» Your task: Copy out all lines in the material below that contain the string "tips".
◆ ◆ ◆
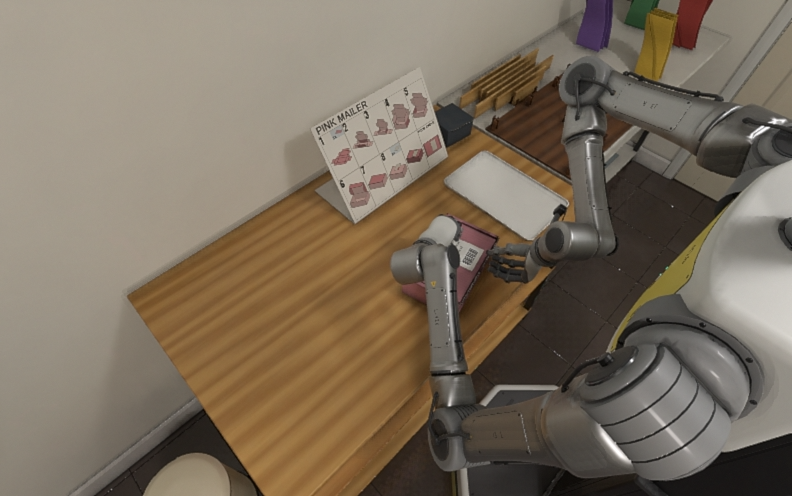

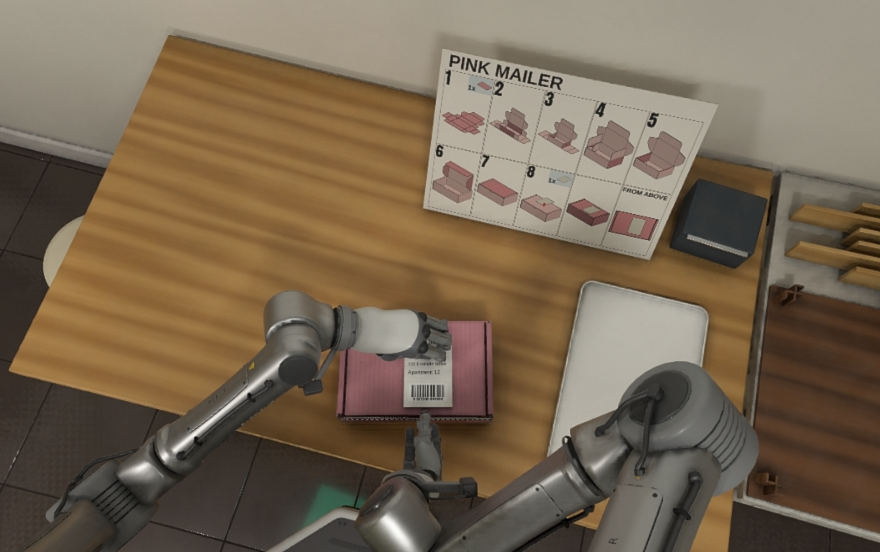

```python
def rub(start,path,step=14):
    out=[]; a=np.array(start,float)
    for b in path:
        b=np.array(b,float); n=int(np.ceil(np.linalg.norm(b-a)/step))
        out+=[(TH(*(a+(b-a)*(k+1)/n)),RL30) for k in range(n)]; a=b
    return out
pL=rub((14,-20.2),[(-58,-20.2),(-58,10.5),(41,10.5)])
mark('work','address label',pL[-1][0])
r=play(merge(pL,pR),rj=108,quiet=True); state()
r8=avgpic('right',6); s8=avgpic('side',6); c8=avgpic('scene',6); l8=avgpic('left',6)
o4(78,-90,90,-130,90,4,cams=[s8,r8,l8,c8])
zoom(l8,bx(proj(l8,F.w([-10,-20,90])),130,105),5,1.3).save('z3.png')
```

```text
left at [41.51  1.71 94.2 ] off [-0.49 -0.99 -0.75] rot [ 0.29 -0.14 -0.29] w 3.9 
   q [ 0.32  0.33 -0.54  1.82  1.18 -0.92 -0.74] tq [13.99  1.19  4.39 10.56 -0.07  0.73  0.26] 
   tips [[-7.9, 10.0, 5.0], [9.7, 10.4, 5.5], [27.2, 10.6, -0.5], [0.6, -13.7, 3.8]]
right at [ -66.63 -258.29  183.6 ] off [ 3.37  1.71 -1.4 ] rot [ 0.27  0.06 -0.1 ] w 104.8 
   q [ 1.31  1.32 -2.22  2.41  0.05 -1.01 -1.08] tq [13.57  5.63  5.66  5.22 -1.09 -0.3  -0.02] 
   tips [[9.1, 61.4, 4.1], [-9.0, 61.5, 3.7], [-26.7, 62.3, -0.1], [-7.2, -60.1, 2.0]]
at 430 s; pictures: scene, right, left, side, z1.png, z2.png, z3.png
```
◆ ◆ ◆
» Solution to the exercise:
   tips [[-7.9, 10.0, 5.0], [9.7, 10.4, 5.5], [27.2, 10.6, -0.5], [0.6, -13.7, 3.8]]
   tips [[9.1, 61.4, 4.1], [-9.0, 61.5, 3.7], [-26.7, 62.3, -0.1], [-7.2, -60.1, 2.0]]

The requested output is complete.